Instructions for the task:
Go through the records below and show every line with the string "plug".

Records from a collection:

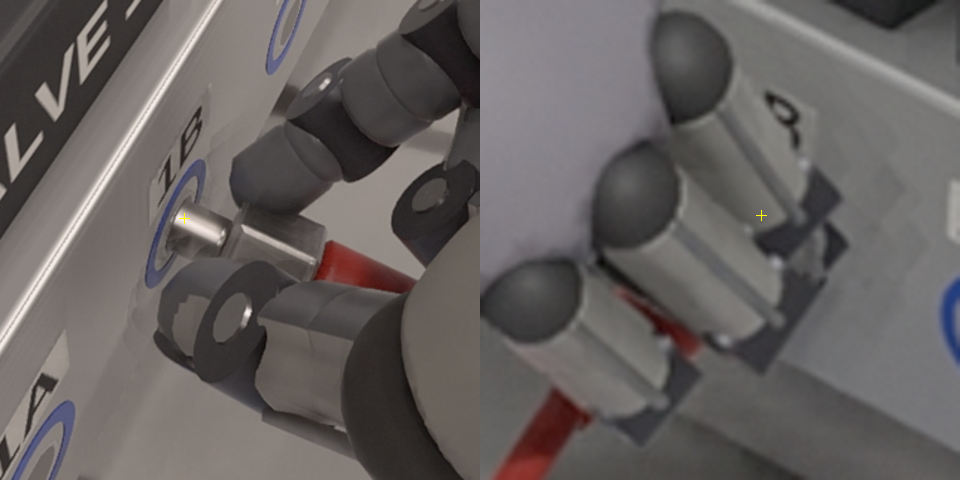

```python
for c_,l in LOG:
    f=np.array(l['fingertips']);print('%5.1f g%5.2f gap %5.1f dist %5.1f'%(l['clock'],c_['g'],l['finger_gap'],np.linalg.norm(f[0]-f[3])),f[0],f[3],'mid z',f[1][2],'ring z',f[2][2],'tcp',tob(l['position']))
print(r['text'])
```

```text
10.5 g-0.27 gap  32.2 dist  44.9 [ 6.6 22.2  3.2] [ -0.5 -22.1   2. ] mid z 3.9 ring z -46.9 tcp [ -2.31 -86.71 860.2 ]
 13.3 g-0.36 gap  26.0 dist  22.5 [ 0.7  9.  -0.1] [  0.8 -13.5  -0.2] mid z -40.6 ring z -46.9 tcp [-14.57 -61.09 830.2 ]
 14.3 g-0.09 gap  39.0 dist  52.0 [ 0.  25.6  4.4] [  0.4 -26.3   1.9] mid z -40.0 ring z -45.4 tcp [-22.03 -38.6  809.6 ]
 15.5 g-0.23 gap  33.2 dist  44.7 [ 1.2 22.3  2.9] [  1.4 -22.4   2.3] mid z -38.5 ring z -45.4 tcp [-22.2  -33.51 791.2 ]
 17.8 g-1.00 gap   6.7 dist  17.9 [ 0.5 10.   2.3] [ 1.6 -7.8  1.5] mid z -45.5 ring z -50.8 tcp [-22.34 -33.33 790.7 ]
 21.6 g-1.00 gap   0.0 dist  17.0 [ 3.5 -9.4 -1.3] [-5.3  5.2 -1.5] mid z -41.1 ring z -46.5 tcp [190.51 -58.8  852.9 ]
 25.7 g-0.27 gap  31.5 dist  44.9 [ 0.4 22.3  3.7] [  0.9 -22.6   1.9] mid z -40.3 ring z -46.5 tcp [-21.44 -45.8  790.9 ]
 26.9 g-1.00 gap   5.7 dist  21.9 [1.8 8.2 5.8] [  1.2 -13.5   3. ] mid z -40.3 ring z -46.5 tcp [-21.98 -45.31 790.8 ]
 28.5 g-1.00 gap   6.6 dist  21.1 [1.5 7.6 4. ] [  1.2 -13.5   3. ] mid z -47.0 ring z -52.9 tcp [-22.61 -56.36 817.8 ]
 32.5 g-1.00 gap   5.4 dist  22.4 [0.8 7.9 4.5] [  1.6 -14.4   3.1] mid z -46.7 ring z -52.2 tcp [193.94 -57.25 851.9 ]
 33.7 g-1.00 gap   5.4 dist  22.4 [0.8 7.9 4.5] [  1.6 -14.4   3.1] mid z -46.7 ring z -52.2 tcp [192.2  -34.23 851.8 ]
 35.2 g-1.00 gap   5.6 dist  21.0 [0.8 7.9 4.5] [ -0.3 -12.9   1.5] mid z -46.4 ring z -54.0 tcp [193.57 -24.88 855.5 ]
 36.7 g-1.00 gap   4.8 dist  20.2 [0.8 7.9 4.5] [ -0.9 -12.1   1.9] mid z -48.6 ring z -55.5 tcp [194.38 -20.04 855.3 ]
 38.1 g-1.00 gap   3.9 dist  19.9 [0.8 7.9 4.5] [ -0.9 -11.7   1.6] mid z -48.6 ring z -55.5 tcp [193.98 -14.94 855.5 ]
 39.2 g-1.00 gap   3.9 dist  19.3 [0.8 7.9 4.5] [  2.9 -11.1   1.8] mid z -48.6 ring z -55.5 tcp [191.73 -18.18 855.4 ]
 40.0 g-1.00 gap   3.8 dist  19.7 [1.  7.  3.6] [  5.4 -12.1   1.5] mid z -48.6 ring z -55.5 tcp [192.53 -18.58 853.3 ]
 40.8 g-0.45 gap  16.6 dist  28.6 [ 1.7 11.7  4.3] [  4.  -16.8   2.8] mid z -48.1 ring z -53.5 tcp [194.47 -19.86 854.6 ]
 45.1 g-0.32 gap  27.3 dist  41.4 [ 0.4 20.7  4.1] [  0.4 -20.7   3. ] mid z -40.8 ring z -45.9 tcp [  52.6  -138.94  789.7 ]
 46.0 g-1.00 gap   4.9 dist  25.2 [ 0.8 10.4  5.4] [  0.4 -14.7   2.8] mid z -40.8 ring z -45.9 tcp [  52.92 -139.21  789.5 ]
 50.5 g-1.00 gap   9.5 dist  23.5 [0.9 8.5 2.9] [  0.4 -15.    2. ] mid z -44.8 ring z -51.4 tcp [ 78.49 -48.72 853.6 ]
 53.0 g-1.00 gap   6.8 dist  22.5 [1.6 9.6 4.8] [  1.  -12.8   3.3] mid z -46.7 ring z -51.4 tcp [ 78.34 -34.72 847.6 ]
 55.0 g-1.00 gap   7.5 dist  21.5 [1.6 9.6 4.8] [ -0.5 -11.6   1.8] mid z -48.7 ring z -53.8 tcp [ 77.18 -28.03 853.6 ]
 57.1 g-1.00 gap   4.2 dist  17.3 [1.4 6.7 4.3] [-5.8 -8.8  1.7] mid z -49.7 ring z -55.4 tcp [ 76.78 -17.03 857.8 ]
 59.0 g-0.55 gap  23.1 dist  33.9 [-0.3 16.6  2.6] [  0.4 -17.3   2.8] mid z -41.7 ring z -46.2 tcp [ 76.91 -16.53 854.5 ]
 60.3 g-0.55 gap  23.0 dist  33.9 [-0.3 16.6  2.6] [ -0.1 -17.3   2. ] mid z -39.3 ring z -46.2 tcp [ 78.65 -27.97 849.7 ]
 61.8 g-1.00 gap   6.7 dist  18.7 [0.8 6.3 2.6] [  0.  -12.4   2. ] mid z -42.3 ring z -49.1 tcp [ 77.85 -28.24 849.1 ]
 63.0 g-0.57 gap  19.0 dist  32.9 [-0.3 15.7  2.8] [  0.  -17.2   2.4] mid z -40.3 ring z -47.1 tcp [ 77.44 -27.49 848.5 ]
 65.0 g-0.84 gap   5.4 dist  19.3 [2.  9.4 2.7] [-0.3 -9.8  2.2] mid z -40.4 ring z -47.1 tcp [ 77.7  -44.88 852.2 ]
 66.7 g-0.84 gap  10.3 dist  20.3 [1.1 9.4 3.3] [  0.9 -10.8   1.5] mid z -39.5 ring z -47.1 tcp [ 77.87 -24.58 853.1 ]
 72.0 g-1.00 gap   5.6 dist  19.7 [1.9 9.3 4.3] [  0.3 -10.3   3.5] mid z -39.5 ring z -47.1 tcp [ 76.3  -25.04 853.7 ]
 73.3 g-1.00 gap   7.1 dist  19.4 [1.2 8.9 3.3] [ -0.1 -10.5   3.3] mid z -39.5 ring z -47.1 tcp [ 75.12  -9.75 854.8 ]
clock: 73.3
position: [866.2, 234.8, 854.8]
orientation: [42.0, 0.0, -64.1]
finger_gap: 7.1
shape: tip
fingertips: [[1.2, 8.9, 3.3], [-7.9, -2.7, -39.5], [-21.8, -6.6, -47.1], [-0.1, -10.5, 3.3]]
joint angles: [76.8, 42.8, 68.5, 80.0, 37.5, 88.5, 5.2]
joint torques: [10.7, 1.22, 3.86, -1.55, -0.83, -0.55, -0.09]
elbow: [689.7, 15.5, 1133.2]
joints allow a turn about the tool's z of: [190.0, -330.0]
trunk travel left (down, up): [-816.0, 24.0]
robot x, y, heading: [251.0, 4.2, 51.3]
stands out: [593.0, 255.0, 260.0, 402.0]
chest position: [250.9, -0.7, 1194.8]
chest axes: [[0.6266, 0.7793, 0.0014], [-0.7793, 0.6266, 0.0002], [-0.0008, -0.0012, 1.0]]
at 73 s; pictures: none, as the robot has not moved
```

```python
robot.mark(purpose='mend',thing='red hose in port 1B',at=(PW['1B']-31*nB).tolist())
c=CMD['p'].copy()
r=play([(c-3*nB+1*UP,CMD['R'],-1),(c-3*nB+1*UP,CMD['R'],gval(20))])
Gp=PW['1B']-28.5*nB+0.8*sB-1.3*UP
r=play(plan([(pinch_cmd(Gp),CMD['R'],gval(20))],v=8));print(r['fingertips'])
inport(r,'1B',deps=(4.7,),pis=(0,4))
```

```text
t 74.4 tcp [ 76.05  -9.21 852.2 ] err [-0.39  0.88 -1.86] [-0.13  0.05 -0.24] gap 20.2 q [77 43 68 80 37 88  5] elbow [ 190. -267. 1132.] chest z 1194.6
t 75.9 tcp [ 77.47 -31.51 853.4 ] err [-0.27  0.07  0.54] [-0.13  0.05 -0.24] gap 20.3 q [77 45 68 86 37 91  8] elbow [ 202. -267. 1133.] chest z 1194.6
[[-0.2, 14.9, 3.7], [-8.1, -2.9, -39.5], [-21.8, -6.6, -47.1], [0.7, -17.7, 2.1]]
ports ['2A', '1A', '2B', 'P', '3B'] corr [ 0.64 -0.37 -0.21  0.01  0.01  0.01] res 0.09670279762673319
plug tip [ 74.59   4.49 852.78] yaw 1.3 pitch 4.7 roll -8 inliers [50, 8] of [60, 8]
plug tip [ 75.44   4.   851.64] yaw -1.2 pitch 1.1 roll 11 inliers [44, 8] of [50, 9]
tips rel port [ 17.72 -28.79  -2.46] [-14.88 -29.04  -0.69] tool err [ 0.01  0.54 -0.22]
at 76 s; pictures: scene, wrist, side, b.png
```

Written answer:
plug tip [ 74.59   4.49 852.78] yaw 1.3 pitch 4.7 roll -8 inliers [50, 8] of [60, 8]
plug tip [ 75.44   4.   851.64] yaw -1.2 pitch 1.1 roll 11 inliers [44, 8] of [50, 9]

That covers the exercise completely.